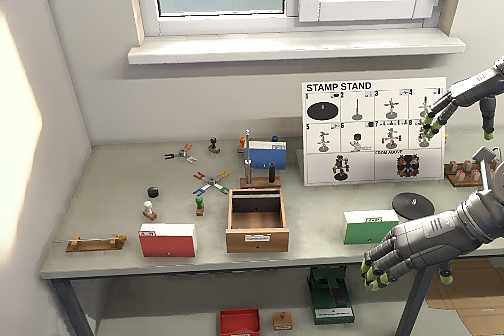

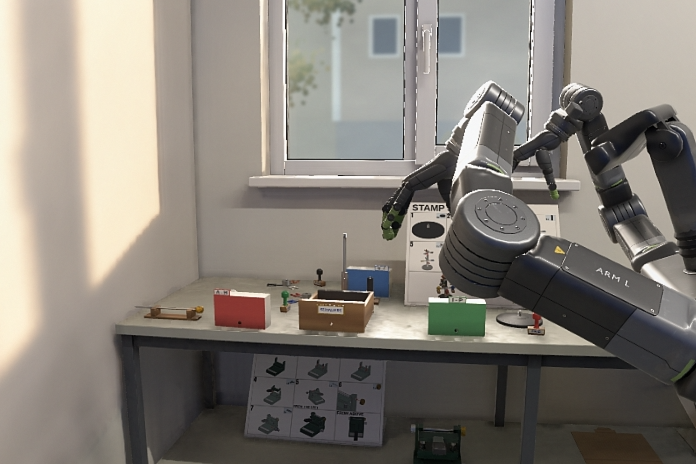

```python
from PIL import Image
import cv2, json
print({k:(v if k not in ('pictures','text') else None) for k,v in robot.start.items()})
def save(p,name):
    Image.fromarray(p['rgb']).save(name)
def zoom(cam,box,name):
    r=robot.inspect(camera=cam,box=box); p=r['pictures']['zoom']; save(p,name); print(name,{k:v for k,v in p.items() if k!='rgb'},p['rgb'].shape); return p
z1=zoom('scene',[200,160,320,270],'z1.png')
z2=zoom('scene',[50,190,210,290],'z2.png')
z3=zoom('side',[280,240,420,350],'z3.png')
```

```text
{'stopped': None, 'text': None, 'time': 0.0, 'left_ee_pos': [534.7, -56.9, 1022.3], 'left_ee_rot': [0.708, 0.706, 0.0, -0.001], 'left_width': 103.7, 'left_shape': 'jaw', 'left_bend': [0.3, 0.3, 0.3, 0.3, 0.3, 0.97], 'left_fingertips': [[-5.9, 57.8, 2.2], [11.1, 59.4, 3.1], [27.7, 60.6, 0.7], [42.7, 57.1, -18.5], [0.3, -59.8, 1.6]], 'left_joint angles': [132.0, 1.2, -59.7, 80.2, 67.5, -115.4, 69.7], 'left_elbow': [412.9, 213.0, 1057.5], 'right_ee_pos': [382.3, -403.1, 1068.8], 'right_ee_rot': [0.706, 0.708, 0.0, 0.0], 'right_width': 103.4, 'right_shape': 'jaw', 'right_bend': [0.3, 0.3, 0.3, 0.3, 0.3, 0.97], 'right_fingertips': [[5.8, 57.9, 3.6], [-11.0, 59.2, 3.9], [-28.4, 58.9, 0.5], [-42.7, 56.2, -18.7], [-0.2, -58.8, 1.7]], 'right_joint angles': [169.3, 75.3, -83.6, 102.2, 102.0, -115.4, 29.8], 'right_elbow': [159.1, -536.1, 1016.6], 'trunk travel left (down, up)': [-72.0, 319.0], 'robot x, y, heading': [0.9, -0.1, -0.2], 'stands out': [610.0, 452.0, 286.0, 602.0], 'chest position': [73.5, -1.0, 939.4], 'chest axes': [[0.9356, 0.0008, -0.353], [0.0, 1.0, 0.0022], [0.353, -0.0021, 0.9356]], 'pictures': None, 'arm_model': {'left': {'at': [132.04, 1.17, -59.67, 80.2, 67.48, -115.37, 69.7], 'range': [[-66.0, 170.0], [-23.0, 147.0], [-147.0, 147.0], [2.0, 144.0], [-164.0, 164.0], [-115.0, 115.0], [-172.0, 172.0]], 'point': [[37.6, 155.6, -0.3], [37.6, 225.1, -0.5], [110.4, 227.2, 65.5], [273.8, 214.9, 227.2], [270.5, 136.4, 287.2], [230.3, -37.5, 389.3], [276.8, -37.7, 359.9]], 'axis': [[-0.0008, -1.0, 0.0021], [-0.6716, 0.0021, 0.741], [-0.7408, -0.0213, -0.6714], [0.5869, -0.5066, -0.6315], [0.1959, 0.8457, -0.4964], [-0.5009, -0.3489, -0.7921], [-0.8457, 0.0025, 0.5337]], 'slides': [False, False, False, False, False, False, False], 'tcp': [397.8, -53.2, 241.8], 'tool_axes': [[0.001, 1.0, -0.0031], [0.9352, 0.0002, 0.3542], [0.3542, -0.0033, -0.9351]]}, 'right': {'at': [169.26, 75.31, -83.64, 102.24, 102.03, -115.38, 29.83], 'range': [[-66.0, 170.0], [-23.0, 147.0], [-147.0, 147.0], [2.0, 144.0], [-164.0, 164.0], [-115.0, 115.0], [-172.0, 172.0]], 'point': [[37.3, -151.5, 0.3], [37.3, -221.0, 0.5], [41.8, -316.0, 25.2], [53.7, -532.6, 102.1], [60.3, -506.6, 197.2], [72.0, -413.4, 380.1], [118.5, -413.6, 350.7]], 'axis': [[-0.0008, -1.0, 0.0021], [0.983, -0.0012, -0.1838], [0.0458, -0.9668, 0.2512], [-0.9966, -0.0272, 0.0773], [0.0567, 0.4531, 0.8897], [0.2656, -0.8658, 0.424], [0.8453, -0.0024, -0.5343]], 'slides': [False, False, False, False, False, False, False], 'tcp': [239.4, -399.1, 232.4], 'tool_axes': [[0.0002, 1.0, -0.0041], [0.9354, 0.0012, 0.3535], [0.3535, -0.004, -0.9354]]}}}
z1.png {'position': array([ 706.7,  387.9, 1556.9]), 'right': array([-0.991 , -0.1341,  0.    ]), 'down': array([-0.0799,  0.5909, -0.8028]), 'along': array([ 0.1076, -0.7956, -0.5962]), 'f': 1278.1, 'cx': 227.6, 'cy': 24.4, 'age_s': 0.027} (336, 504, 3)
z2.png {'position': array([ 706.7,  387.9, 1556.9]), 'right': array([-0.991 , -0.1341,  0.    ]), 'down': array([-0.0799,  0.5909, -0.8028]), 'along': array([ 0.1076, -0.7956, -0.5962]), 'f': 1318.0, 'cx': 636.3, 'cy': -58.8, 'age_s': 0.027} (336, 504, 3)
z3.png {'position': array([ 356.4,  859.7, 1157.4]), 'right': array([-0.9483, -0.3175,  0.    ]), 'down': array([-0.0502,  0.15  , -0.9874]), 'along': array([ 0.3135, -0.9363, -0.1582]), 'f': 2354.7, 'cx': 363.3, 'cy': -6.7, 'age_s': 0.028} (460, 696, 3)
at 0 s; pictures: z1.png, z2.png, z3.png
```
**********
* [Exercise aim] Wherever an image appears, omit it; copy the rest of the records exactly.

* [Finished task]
```python
from PIL import Image
import cv2, json
print({k:(v if k not in ('pictures','text') else None) for k,v in robot.start.items()})
def save(p,name):
    Image.fromarray(p['rgb']).save(name)
def zoom(cam,box,name):
    r=robot.inspect(camera=cam,box=box); p=r['pictures']['zoom']; save(p,name); print(name,{k:v for k,v in p.items() if k!='rgb'},p['rgb'].shape); return p
z1=zoom('scene',[200,160,320,270],'z1.png')
z2=zoom('scene',[50,190,210,290],'z2.png')
z3=zoom('side',[280,240,420,350],'z3.png')
```

```text
{'stopped': None, 'text': None, 'time': 0.0, 'left_ee_pos': [534.7, -56.9, 1022.3], 'left_ee_rot': [0.708, 0.706, 0.0, -0.001], 'left_width': 103.7, 'left_shape': 'jaw', 'left_bend': [0.3, 0.3, 0.3, 0.3, 0.3, 0.97], 'left_fingertips': [[-5.9, 57.8, 2.2], [11.1, 59.4, 3.1], [27.7, 60.6, 0.7], [42.7, 57.1, -18.5], [0.3, -59.8, 1.6]], 'left_joint angles': [132.0, 1.2, -59.7, 80.2, 67.5, -115.4, 69.7], 'left_elbow': [412.9, 213.0, 1057.5], 'right_ee_pos': [382.3, -403.1, 1068.8], 'right_ee_rot': [0.706, 0.708, 0.0, 0.0], 'right_width': 103.4, 'right_shape': 'jaw', 'right_bend': [0.3, 0.3, 0.3, 0.3, 0.3, 0.97], 'right_fingertips': [[5.8, 57.9, 3.6], [-11.0, 59.2, 3.9], [-28.4, 58.9, 0.5], [-42.7, 56.2, -18.7], [-0.2, -58.8, 1.7]], 'right_joint angles': [169.3, 75.3, -83.6, 102.2, 102.0, -115.4, 29.8], 'right_elbow': [159.1, -536.1, 1016.6], 'trunk travel left (down, up)': [-72.0, 319.0], 'robot x, y, heading': [0.9, -0.1, -0.2], 'stands out': [610.0, 452.0, 286.0, 602.0], 'chest position': [73.5, -1.0, 939.4], 'chest axes': [[0.9356, 0.0008, -0.353], [0.0, 1.0, 0.0022], [0.353, -0.0021, 0.9356]], 'pictures': None, 'arm_model': {'left': {'at': [132.04, 1.17, -59.67, 80.2, 67.48, -115.37, 69.7], 'range': [[-66.0, 170.0], [-23.0, 147.0], [-147.0, 147.0], [2.0, 144.0], [-164.0, 164.0], [-115.0, 115.0], [-172.0, 172.0]], 'point': [[37.6, 155.6, -0.3], [37.6, 225.1, -0.5], [110.4, 227.2, 65.5], [273.8, 214.9, 227.2], [270.5, 136.4, 287.2], [230.3, -37.5, 389.3], [276.8, -37.7, 359.9]], 'axis': [[-0.0008, -1.0, 0.0021], [-0.6716, 0.0021, 0.741], [-0.7408, -0.0213, -0.6714], [0.5869, -0.5066, -0.6315], [0.1959, 0.8457, -0.4964], [-0.5009, -0.3489, -0.7921], [-0.8457, 0.0025, 0.5337]], 'slides': [False, False, False, False, False, False, False], 'tcp': [397.8, -53.2, 241.8], 'tool_axes': [[0.001, 1.0, -0.0031], [0.9352, 0.0002, 0.3542], [0.3542, -0.0033, -0.9351]]}, 'right': {'at': [169.26, 75.31, -83.64, 102.24, 102.03, -115.38, 29.83], 'range': [[-66.0, 170.0], [-23.0, 147.0], [-147.0, 147.0], [2.0, 144.0], [-164.0, 164.0], [-115.0, 115.0], [-172.0, 172.0]], 'point': [[37.3, -151.5, 0.3], [37.3, -221.0, 0.5], [41.8, -316.0, 25.2], [53.7, -532.6, 102.1], [60.3, -506.6, 197.2], [72.0, -413.4, 380.1], [118.5, -413.6, 350.7]], 'axis': [[-0.0008, -1.0, 0.0021], [0.983, -0.0012, -0.1838], [0.0458, -0.9668, 0.2512], [-0.9966, -0.0272, 0.0773], [0.0567, 0.4531, 0.8897], [0.2656, -0.8658, 0.424], [0.8453, -0.0024, -0.5343]], 'slides': [False, False, False, False, False, False, False], 'tcp': [239.4, -399.1, 232.4], 'tool_axes': [[0.0002, 1.0, -0.0041], [0.9354, 0.0012, 0.3535], [0.3535, -0.004, -0.9354]]}}}
z1.png {'position': array([ 706.7,  387.9, 1556.9]), 'right': array([-0.991 , -0.1341,  0.    ]), 'down': array([-0.0799,  0.5909, -0.8028]), 'along': array([ 0.1076, -0.7956, -0.5962]), 'f': 1278.1, 'cx': 227.6, 'cy': 24.4, 'age_s': 0.027} (336, 504, 3)
z2.png {'position': array([ 706.7,  387.9, 1556.9]), 'right': array([-0.991 , -0.1341,  0.    ]), 'down': array([-0.0799,  0.5909, -0.8028]), 'along': array([ 0.1076, -0.7956, -0.5962]), 'f': 1318.0, 'cx': 636.3, 'cy': -58.8, 'age_s': 0.027} (336, 504, 3)
z3.png {'position': array([ 356.4,  859.7, 1157.4]), 'right': array([-0.9483, -0.3175,  0.    ]), 'down': array([-0.0502,  0.15  , -0.9874]), 'along': array([ 0.3135, -0.9363, -0.1582]), 'f': 2354.7, 'cx': 363.3, 'cy': -6.7, 'age_s': 0.028} (460, 696, 3)
at 0 s; pictures: z1.png, z2.png, z3.png
```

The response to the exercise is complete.